En la multiplicación milagrosa de los panes y de los peces, el Señor manifiesta, por un lado, su poder como Dios; y, a la vez, su preocupación y cuidado hacia los hombres. Previo a este signo, Jesús ya había obrado numerosas curaciones de enfermos.
El amor y el cuidado de Dios por su pueblo, que se confirma una vez más en estos signos, permitió que la gente reconociera con acierto que Jesús “es verdaderamente el profeta que iba a venir al mundo”. Sin embargo, no habían llegado a comprender que Jesús es más que el profeta; que Él es el Mesías e Hijo de Dios. Por eso, terminan en una conclusión errónea, queriendo hacerlo rey a la fuerza.
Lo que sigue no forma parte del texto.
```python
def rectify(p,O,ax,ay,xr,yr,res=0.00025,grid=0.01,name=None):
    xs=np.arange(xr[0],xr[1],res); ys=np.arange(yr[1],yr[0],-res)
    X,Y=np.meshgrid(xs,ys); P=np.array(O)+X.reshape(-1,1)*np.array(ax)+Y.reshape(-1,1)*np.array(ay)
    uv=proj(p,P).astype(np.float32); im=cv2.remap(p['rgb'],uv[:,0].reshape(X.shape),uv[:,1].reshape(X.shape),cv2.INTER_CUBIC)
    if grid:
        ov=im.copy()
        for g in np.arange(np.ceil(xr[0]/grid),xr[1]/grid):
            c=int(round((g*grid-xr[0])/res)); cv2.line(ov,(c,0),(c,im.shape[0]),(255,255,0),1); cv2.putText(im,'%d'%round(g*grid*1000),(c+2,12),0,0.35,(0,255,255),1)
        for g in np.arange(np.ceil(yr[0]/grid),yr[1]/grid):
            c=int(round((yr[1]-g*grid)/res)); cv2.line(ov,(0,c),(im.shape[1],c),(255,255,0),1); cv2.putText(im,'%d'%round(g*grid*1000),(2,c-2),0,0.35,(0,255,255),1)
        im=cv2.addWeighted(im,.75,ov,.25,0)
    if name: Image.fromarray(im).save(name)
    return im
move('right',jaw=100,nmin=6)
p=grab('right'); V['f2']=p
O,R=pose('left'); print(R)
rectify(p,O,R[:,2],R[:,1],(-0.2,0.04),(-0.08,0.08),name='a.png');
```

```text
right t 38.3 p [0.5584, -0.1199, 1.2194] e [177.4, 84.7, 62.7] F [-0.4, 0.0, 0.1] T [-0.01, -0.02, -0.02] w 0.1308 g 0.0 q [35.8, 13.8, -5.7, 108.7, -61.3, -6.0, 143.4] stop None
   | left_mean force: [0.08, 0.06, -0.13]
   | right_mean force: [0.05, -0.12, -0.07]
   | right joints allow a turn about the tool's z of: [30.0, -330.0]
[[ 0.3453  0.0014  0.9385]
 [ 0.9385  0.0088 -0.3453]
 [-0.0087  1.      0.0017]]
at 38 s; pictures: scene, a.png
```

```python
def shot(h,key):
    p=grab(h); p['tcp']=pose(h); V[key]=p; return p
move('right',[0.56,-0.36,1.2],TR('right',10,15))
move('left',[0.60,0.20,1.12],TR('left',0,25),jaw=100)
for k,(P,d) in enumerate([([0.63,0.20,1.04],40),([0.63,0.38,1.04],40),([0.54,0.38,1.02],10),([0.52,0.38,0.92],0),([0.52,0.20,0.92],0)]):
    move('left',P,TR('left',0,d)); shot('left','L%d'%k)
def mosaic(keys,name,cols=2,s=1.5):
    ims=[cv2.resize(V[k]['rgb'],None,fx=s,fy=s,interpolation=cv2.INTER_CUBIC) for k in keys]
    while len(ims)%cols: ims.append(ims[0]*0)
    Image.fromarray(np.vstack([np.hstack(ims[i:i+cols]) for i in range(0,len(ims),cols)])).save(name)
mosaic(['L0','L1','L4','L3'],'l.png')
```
El Señor lo sabía… Sabía que querían convertirlo en un rey de este mundo; un rey que realiza milagros y sacia a la gente. Con un rey tal, se acabarían las preocupaciones y se podría vivir en una especie de paraíso terrenal.
¡He aquí un gran error! El verdadero mensaje del Señor, quien vino para salvar y redimir al hombre de su extravío, quedaría en segundo plano; mientras que se pondrían en primer lugar los ideales de felicidad terrenales. ¡Un gran peligro! Recordemos que en una de las tentaciones de Jesús en el desierto, Satanás le ofreció todos los Reinos de este mundo, si tan sólo Él se postraba para adorarlo (cf. Mt 4,8-9).
Pero en el pasaje de hoy la tentación se presenta aún más sutilmente. No sería Satanás directamente quien convierta a Jesús en el soberano de este mundo; sino las personas mismas. Pero también aquí Satanás habría tenido sus intenciones ocultas. De hecho, un rey que no se ocupe de la salvación de las almas ni las arrebate del poder del Mal, ya no representaría ningún peligro para él y su oscuro dominio. Con el paso del tiempo, lograría tenerlo bajo su control, porque no se cumpliría la verdadera misión de Jesús; sino que ésta se pervertiría.
Aquellos signos que Dios hace obrar a su Mesías como manifestación de su amor y que son una añadidura en el mensaje de la salvación, no pueden tomar el primer rango.
Podríamos percibir aquí incluso una especie de modelo para el dominio de un Anticristo. Él será como un rey, hará milagros y contentará al pueblo. Él se dejaría coronar como soberano y es probable que ya de antemano haya sucumbido en la tentación de Satanás, quien ofrece poder terrenal.
Jesús, en cambio, huye de la gente y se retira al monte, para estar a solas con su Padre.
Hay que estar muy vigilantes, para que la Iglesia no caiga en una tentación semejante. La mejora de las condiciones de vida de las personas y el servicio a los pobres no son la primera misión que se le ha encomendado a la Iglesia. Por eso, estos aspectos no deben ocupar el primer lugar. La misión primordial de la Iglesia es el anuncio del evangelio y el servicio en la salvación de las almas (cf. Hch 6,2-4). En este contexto primario, vienen a añadirse aquellos otros servicios que brotan del mensaje del evangelio, para dar testimonio de la presencia y el amor de Dios en este mundo.
Fijémonos bien y entendamos lo que hizo Jesús: Cuando Él vio que su verdadero mensaje estaba en peligro de ser distorsionado, se retiró. ¡No permitamos que el mensaje del Señor sea deformado! ¡Permanezcamos en la misión primaria que se nos ha encomendado! ¡Todo lo demás vendrá por añadidura (cf. Mt 6,33)!